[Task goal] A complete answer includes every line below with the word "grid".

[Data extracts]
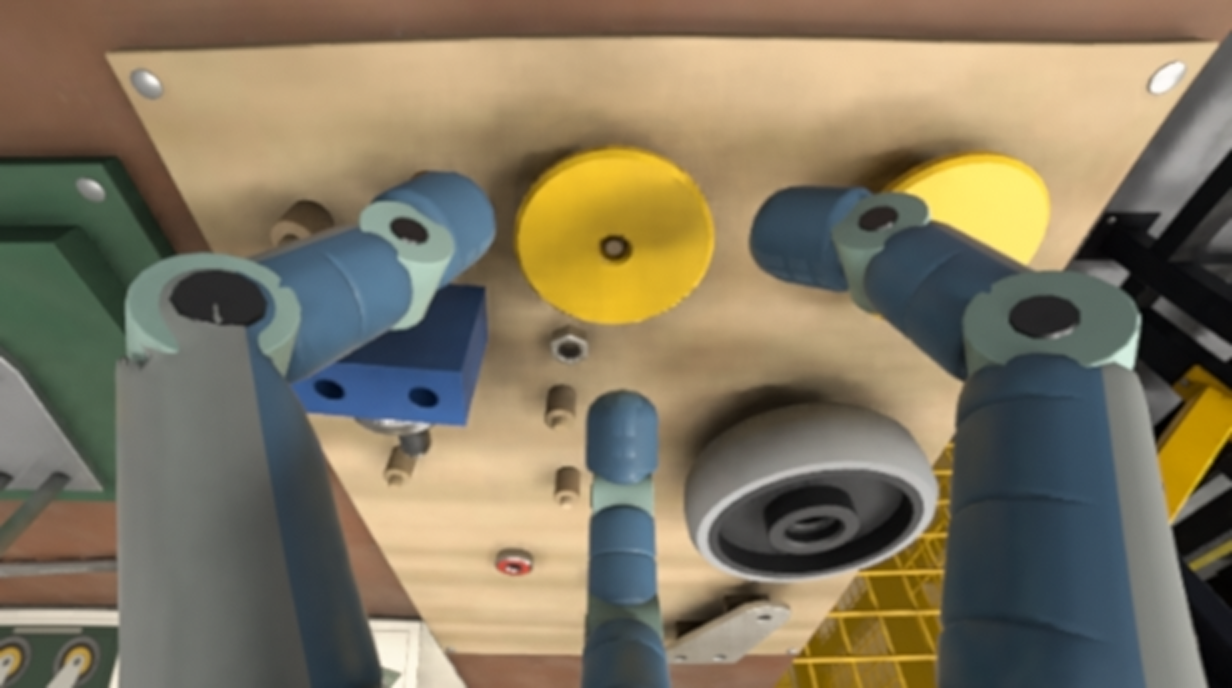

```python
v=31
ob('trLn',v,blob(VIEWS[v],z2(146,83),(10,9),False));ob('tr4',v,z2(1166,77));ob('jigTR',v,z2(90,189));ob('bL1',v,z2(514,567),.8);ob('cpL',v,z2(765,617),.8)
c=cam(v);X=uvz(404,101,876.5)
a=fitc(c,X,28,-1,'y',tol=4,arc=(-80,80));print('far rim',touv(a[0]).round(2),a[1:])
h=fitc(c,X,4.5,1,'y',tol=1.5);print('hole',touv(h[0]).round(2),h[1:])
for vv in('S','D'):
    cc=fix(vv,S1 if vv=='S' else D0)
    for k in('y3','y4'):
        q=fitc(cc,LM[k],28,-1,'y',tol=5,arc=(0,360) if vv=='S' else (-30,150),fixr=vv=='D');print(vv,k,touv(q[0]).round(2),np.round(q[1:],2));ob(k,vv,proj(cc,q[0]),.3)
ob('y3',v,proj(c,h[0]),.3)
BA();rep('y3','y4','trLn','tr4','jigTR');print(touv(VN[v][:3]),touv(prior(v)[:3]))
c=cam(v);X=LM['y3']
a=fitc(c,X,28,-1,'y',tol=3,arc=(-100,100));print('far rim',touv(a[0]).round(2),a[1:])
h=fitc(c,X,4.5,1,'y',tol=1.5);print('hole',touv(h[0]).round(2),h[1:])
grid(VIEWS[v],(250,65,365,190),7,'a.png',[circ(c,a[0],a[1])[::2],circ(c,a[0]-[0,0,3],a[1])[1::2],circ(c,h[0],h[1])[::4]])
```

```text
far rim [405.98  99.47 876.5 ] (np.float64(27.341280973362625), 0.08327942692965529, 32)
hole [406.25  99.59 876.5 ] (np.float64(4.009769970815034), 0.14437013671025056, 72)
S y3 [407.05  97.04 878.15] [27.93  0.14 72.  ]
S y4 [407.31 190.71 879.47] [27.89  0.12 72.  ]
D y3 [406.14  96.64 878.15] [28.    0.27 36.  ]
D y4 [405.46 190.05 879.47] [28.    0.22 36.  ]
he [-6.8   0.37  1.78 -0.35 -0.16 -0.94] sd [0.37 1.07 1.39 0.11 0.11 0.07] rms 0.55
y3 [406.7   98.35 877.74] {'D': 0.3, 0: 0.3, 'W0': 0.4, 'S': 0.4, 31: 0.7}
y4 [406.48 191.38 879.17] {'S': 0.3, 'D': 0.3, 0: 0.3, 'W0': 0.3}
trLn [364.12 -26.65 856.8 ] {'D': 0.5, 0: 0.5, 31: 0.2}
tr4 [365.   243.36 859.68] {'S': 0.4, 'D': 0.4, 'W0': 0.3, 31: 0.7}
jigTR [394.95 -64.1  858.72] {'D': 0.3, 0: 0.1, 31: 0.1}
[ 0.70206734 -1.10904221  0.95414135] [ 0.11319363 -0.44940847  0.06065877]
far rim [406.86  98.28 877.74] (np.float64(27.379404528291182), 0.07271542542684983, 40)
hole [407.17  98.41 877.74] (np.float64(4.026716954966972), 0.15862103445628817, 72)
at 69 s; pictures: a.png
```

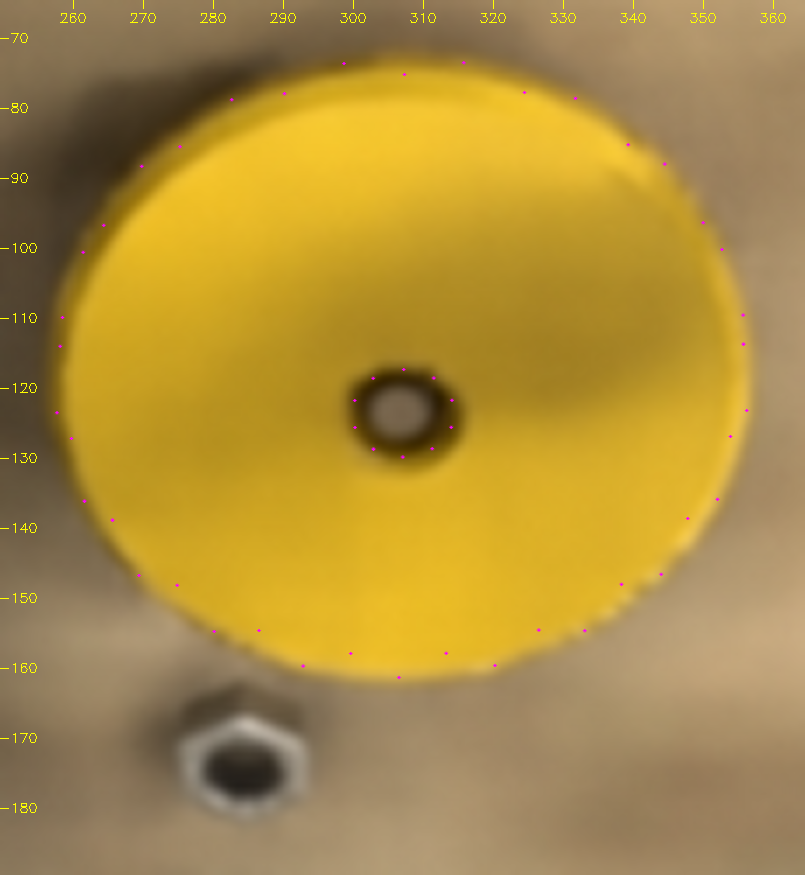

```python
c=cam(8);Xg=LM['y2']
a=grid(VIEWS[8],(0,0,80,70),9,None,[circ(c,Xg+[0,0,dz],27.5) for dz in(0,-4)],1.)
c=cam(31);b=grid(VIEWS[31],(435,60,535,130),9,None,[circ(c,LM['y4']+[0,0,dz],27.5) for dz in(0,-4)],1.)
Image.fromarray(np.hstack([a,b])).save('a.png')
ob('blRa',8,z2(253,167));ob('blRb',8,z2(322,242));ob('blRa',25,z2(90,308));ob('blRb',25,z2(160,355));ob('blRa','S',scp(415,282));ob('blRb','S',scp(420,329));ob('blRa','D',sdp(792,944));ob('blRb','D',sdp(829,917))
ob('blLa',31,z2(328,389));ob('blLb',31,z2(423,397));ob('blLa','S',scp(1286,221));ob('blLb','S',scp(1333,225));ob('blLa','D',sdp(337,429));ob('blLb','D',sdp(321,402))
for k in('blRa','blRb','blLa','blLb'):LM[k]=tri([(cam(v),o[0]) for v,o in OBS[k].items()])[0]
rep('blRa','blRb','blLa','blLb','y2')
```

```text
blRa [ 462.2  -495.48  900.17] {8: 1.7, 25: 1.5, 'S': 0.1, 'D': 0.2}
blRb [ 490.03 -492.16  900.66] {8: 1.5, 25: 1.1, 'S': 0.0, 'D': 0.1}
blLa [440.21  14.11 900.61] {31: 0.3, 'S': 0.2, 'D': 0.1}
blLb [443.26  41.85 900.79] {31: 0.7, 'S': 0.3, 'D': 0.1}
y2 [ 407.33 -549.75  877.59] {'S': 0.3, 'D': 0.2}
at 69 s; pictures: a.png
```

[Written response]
grid(VIEWS[v],(250,65,365,190),7,'a.png',[circ(c,a[0],a[1])[::2],circ(c,a[0]-[0,0,3],a[1])[1::2],circ(c,h[0],h[1])[::4]])
a=grid(VIEWS[8],(0,0,80,70),9,None,[circ(c,Xg+[0,0,dz],27.5) for dz in(0,-4)],1.)
c=cam(31);b=grid(VIEWS[31],(435,60,535,130),9,None,[circ(c,LM['y4']+[0,0,dz],27.5) for dz in(0,-4)],1.)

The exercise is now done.